To accomplish this, the hospital aligned the efforts of three entities: its specialized healthcare laundry – Logan’s Healthcare Linen and Uniform Rental of Shelbyville, Ky.; a Chicago-based innovator of infection prevention products, service and training – UMF Corporation; and CRMC’s ES staff responsible for OR processing.

“Logan’s is an HLAC-accredited laundry,” Sibley says, referring to the Healthcare Laundry Accreditation Council. “Accreditation means Logan’s processes our linens and textiles based on the highest professionally recognized (AORN Seal of Recognition™) standards for patient safety and infection prevention.”

UMF Corporation is the developer of the nationally recognized PerfectCLEAN® Operating Room Processing & Checklist System. “Like HLAC’s standards, this program has been awarded the AORN Seal of Recognition,” Sibley says, referring to the Association of periOperative Registered Nurses, a national nonprofit organization representing more than 160,000 OR nurses. “AORN recognition means the program has undergone thorough review by AORN and meets the guidelines of the AORN Perioperative Standards and Recommended Practices. It confirms the program has met AORN standards of excellence in safe patient care in the OR.”

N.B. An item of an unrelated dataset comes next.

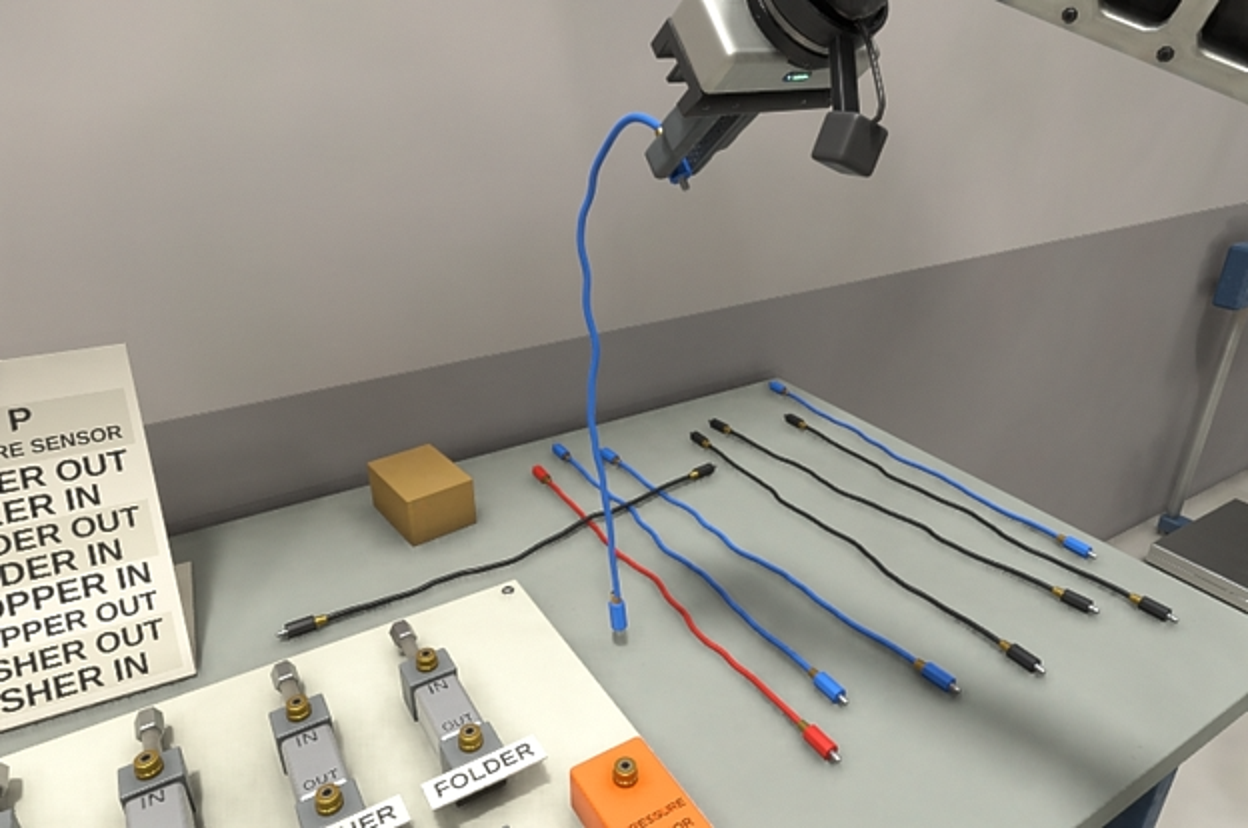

The beneficiary of the PerfectCLEAN OR program is CRMC’s ES staff responsible for OR processing. “Through intensive training provided by UMF Corporation, team members learn best practices for how these rooms are processed to ensure the OR readiness for emergency surgery, or prior to any kind of surgery, between all surgeries, and at the end of every day,” Sibley says.

As part of the training, the ES team also learns how to use PerfectCLEAN-branded, high performance micro-denier products. These products are provided by – and processed by – Logan’s, the healthcare launderer.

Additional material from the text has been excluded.